Mais cedo, naquele dia, ela estava exausta e letárgica; conforme o dia progrediu, seu senso de comprometimento havia se fortalecido, deixando-a com a certeza de que ela teria capacidade de rir com suas filhas, de ser a mãe que Camila queria que ela fosse. Funcionou por três meses, e ela sabia que poderia fazer aquilo para sempre. O que não sabia era como poderia viver sabendo que Camila estava morta. Por mais estranho que aquilo parecesse, havia uma previsibilidade reconfortante na nova rotina da sua vida. Do lado de fora da janela, o pombo andava para a frente e para trás, fazendo Lauren pensar que a ave estivesse ponderando a decisão com ela. Havia momentos em que ela sentia uma estranha sensação de familiaridade em relação àquele pombo, como se ele estivesse tentando lhe dizer alguma coisa, embora ele não fizesse ideia do que poderia ser. Certa vez, ele havia trazido um pouco de pão, mas não tinha se dado conta de que a tela nas janelas o impediria de jogar algumas migalhas para fora. Em pé diante do vidro, o pombo olhou para o pão que ele tinha nas mãos, arrulhando suavemente. Ele voou para longe um momento depois e, mais tarde, voltou para passar o resto do dia ali. Depois daquele dia, o pombo não voltou a demonstrar medo dela. Lauren podia dar batidinhas no vidro que o pombo continuaria no lugar. Era uma situação curiosa que lhe dava algo em que pensar enquanto estava sentada no silêncio do quarto. O que ela queria perguntar ao pombo era o seguinte:

"Eu devo me tornar uma assassina?"

Seus pensamentos inevitavelmente a levavam àquela questão, e era o que a diferenciava de outras pessoas que deviam honrar os desejos descritos em testamentos. Elas estavam fazendo a coisa certa; suas escolhas estavam enraizadas na compaixão que sentiam por seus entes queridos. Para ela, entretanto, a escolha era diferente, mesmo que as razões fossem lógicas. Se A e B fossem corretos, então C também seria. Mas, com a sua racionalização de
que havia cometido uma sequência de erros, o acidente não deveria ter ocorrido; se o acidente não houvesse ocorrido, não haveria o estado de coma. Ela foi a responsável pelos ferimentos que Camila sofreu, mas ela não havia morrido. E agora, apresentando alguns documentos que ela trazia no bolso, ela poderia terminar o serviço. Podia ser a responsável pela morte da sua esposa. A diferença fazia seu estômago se revirar; a cada dia, conforme a decisão se aproximava, ela comia cada vez menos. Às vezes, parecia que Deus não queria apenas que Camila morresse, mas que Lauren soubesse que era a única culpada por aquilo.
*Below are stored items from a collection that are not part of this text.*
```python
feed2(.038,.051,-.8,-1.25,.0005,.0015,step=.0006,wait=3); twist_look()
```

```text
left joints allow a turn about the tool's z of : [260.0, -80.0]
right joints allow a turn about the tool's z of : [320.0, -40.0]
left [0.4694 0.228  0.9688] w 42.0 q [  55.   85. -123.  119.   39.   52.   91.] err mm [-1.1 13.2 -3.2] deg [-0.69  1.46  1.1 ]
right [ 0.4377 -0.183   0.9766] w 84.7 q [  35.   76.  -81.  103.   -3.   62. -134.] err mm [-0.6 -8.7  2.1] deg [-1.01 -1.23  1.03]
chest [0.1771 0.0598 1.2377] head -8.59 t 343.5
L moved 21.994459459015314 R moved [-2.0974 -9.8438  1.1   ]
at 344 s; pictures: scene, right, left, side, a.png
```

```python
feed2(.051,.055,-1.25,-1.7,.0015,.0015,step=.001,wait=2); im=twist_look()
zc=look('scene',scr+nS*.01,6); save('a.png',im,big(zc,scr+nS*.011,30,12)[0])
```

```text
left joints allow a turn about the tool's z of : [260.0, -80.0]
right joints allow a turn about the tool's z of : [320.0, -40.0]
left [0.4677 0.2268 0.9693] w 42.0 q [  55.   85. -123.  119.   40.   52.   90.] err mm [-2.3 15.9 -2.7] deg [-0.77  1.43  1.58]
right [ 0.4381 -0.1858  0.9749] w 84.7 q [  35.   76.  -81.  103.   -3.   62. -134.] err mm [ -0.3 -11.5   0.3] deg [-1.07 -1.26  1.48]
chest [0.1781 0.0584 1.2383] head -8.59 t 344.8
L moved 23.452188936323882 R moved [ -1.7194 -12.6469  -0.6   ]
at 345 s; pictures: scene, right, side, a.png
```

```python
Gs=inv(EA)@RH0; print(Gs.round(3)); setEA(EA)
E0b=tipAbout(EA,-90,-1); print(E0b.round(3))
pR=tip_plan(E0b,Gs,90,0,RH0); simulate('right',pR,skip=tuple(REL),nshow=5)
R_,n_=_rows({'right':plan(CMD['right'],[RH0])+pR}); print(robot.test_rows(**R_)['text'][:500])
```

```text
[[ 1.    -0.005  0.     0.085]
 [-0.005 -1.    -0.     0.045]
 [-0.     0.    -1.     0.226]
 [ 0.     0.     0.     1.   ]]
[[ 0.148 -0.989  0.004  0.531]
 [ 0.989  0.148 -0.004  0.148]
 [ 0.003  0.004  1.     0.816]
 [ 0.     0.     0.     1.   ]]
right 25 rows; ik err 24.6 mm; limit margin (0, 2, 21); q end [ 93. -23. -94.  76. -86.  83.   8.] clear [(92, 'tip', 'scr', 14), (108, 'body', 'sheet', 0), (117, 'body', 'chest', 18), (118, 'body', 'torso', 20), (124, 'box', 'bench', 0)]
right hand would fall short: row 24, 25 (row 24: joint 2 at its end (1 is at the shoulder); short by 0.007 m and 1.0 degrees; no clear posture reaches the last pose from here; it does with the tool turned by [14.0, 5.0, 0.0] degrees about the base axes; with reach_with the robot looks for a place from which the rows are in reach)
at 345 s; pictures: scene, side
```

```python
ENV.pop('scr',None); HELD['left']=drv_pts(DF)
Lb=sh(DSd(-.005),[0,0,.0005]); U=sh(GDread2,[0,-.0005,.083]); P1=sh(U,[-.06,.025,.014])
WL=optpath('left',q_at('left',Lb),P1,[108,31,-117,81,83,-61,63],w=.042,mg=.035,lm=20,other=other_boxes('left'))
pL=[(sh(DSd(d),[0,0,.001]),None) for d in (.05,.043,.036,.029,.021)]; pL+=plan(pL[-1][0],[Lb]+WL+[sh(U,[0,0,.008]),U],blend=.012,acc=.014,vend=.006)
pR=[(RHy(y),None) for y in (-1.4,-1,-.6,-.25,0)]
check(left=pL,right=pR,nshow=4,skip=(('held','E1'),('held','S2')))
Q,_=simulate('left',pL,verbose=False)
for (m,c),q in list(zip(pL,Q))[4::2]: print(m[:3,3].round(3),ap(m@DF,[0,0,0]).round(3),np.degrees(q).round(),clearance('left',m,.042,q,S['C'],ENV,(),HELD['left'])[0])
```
Ela tinha certeza de que Camila negaria aquilo.  O acidente foi apenas isso - um acidente. E foi ela, não Lauren, quem tomou a decisão sobre o período de tempo em que aceitaria ser alimentada por uma sonda. Mesmo assim, ela não conseguia se livrar do peso esmagador da responsabilidade que tinha, pela simples razão de que ninguém além de Taylor sabia o que Camila queria. No fim, a escolha recairia unicamente sobre ela.